The First Time: Making Fresh Pasta

Food is a passion. When I travel I need to visit local markets, eat in a variety of local restaurants and take home whatever Canada Customs will let me back in with. Thanks to a gift certificate my students gave me for Christmas, I was able to purchase a pasta roller/cutter set for my KitchenAid Artisan mixer. Last night V. and I made our first pasta.
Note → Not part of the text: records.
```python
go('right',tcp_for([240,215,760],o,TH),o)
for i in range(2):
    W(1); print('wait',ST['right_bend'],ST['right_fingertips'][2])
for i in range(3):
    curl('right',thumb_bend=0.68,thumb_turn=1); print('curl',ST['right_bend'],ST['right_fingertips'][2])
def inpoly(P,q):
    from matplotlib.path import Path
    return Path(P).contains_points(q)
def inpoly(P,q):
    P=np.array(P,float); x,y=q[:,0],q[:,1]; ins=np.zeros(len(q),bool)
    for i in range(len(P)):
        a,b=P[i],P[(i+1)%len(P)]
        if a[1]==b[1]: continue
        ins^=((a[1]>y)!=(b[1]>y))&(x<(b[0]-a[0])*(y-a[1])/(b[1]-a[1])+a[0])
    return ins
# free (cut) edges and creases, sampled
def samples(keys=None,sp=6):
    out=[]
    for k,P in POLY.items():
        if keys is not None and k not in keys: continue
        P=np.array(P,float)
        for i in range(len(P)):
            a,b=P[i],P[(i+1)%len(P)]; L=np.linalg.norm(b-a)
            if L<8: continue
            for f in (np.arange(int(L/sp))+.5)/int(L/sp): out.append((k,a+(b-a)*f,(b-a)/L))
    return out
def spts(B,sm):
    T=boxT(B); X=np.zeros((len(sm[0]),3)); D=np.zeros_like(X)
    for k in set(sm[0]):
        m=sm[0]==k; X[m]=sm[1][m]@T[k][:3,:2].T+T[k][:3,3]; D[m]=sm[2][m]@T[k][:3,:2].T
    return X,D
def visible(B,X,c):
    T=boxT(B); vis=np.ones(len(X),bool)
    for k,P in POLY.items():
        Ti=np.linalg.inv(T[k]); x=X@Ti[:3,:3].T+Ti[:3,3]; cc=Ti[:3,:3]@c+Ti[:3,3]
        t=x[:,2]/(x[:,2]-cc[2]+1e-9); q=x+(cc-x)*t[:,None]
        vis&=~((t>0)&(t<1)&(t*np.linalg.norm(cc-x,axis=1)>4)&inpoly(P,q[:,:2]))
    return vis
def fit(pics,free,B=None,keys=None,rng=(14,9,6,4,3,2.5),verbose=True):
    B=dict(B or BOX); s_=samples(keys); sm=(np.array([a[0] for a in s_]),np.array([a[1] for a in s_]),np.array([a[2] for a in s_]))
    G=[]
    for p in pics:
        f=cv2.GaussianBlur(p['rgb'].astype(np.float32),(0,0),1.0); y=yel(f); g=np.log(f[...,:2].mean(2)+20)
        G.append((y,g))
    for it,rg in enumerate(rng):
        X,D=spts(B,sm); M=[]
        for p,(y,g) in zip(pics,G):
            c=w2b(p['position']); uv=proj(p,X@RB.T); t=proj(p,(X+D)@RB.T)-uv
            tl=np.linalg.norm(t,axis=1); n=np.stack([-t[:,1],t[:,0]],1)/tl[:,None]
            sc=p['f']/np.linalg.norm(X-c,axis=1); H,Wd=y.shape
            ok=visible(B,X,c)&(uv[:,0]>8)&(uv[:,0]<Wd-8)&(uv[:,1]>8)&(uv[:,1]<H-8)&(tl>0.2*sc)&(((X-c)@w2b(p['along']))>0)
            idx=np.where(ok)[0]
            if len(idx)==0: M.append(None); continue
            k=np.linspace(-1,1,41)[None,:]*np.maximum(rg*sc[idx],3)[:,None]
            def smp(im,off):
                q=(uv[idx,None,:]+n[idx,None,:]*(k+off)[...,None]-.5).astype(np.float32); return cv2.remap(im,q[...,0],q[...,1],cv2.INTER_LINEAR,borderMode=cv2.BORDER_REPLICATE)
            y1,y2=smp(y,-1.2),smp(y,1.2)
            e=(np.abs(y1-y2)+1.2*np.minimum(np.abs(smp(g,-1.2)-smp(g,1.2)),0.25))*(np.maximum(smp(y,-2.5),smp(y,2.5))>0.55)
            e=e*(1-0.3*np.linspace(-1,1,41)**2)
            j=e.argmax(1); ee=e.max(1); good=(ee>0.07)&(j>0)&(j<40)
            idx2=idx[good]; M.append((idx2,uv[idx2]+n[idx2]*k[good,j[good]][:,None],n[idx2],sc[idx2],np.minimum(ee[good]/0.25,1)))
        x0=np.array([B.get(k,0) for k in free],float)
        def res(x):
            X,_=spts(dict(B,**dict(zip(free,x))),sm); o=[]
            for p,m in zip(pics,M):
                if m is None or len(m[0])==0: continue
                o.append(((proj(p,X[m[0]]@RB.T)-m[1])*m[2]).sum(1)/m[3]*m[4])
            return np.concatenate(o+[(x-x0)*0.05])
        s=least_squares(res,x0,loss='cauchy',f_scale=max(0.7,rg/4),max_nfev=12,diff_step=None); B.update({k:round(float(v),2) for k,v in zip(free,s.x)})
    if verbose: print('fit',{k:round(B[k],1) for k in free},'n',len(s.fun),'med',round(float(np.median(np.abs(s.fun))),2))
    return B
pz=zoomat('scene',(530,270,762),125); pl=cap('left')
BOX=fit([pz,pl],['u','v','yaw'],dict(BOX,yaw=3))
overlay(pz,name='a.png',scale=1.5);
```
We based it on Mario Batali’s ragu recipe and did a tagliatelli/linguine cut along with a few sheets of lasagna.

I had intended on taking a shot of the flour well with the eggs nestled in it, but like a volcano, the eggs spilled outside the well and half of one fell to the floor. Not pretty, but I recovered quickly enough to produce a pasta dough of acceptable beauty. All I needed was 6 eggs, 3 1/2 Cups of Flour, and 10 minutes of intense kneading. The dough then rested inside some Saran Wrap for 30 minutes.

The process of rolling the dough through the KitchenAid rollers was quite fun. V. and I took turns catching, folding and feeding the dough until it became beautifully elastic and clean. Our first cuts were for a linguine pasta that was a little thick. I must admit that the sense of accomplishment was overwhelmingly satisfying; who knew fresh pasta could be done so easily?

The next cuts were for some lasagna sheets. I wanted to make some sheets so that I could try freezing them to use later in the week. The sheets were pliable and perfect. I ran them through the rollers to some lower settings to make sure they were thinner than the linguine.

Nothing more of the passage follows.